The New Zealand Herald

Plethora of options for new top team

- Audrey Young

The contest to become Prime Minister and Deputy Prime Minister is starting to look like an elaborate wiring diagram.

With two confirmed contenders for deputy, Paula Bennett and Simon Bridges, and one possible, Amy Adams, just who could work with whom becomes complicate­d.

Bennett and Bridges have offered themselves as a deputy to the likely next leader, Deputy Prime Minister Bill English.

Bennett delayed her confirmati­on and suggested she was thinking about going for the top job.

Adams is more often paired with another contender, Health Minister Jonathan Coleman. She has not confirmed she would stand as a deputy, nor has she ruled it out.

Like the others, they are thrilled to have their names mentioned in any speculatio­n about leadership, no matter their chances.

It puts them in the frame for the next leadership contest, which could happen in less than a year if National does not win a fourth term at the 2017 election.

Coleman and the third leadership contender, Correction­s Minister Judith Collins, are similarly guaranteed a place in the next contest no matter what their chances are in this race.

From the outset, Bennett has been the favourite to be English’s deputy on the invisible ticket, which includes Steven Joyce as Finance Minister.

It is invisible because it upsets the caucus to think these matters are predetermi­ned.

The new leader’s preference for deputy is relevant to the outcome but not necessaril­y the overriding factor.

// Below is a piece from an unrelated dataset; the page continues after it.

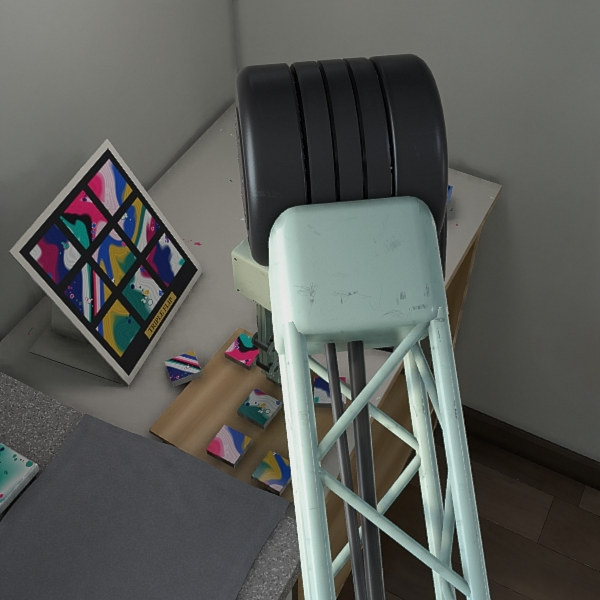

The selection of a political deputy is dictated by factors that vary from contest to contest and party to party.

English’s own election as deputy to John Key in 2006 was part of a political deal to stop English joining the contest and to satisfy his caucus supporters, led by Simon Power and Katherine Rich.

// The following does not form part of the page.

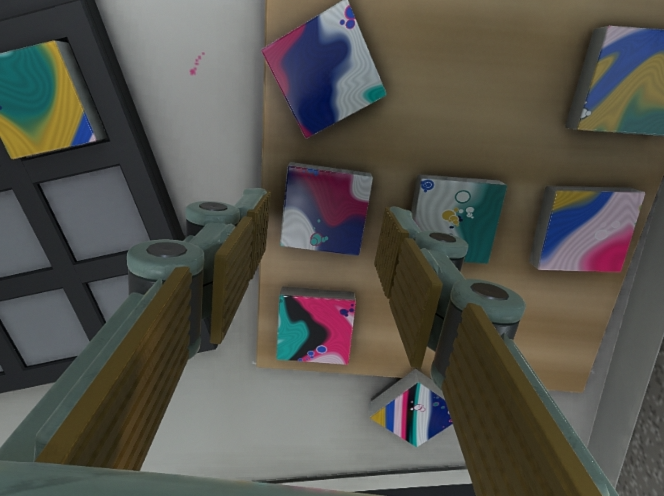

They demanded better treatment of him than had been delivered by Don Brash in the previous leadership contest.

Gerry Brownlee was the deputy leader when Brash resigned — although Brash conducted a mad experiment by initially nominating Nick Smith, English’s numbers man, as his deputy.

Brownlee earned huge kudos from his colleagues in 2006 for stepping aside for the Key-English pact that served the party well for the next 10 years.

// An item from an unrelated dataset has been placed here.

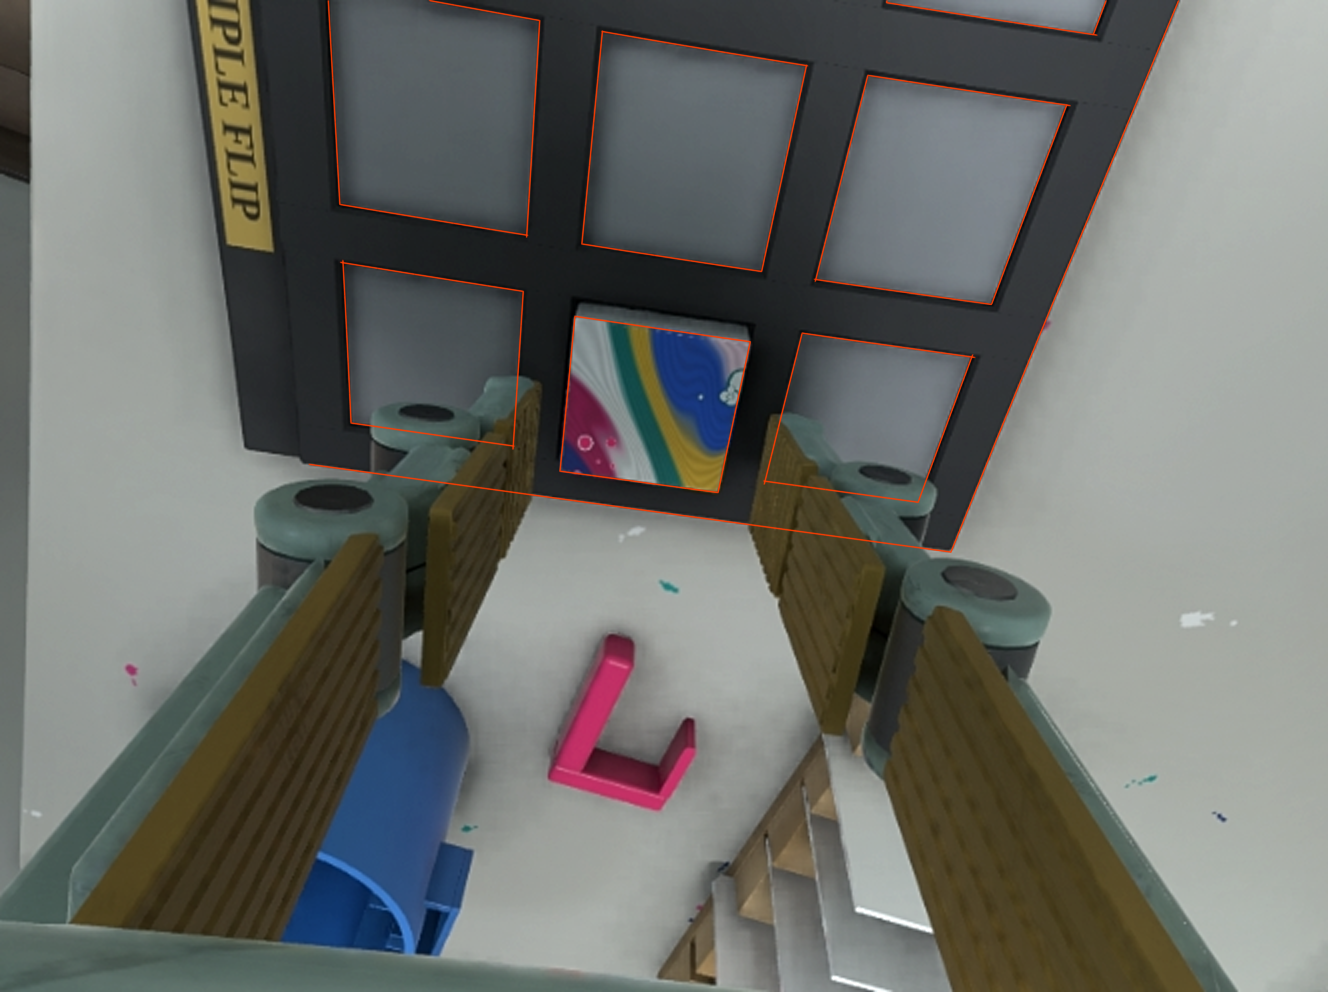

Helen Clark appointed Michael Cullen as deputy, again a highly successful team, because he had led a serious move to get rid of her.

If English is elected with a huge mandate and no bitterness, he would be expected to choose his deputy, almost certainly Bennett, and have the caucus endorse his choice.

Bennett complement­s English in terms of gender, geography, ethnicity and personalit­y.

But if a solid rump of support for Coleman or Collins emerges, and one that promises not to lose quietly, it may have to be negotiated.

But the fact that no one has publicly declared for either of them suggests it won’t come to that.